The dust has barely settled on the 2025 Oscars. Mikey Madison secured a mightily deserved upset, bagging the Best Actress award for her star-making turn in Anora and marking the Academy’s return to rewarding its ingenues with the biggest prizes of the night. Not to be, yet, for Demi Moore, whose courageous performance in The Substance brought about a new era of critical acclaim for the legend once dubbed a ‘popcorn actress’, nor for Timothée Chalamet, who was beaten by Adrien Brody to the Best Actor gong. But as this year’s Oscar season comes to an end, a challenger already approaches for 2026. Among the guts left over from the bloodbath that is the Academy Awards, one can, in an auspicious act of Hollywood haruspicy, read an augury of the future. The ultimate comeback from the most infamous of Oscar ingenues. A phoenix rising from the ashes of aphrodisiac sex dust. It smells like success. It smells like revenge. It smells like — vagina?
That’s right. The 2026 Academy Awards are going to be, apropos of nothing, the glorious return of yonic-candlestick-maker Gwyneth Paltrow.

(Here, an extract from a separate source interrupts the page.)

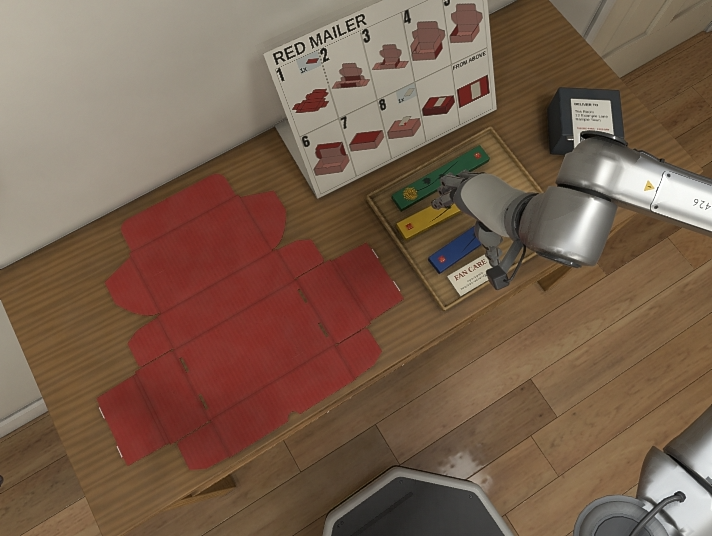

She’d rather smoke crack than eat cheese from a tin! She’d rather kill herself than let Apple Martin drink a cup-a-soup! She cannot pretend to be someone who makes $25,000 a day! And, come Oscars night 2026, she’s going to be a two-time Academy Award winner (I imagine — we haven’t discussed this over bone broth or anything, more’s the pity). The eschatological signs are all there. War films and rumours of war films. Wicked will be destroyed. I saw heaven standing open, and there before me was Gwyneth Paltrow. After a Hollywood hiatus, the Talented Mr Ripley star is all set for a blockbuster comeback in Marty Supreme, Josh Safdie’s fictional story inspired by a real-life table tennis champion, Marty Reisman. Photos from the set show Gwyneth Paltrow dressed to the nines in a red gown, dripping with diamonds, locking lips with her co-star — who just so happens to be a bespeckled Timothée Chalamet. Who doesn’t smell an Oscar?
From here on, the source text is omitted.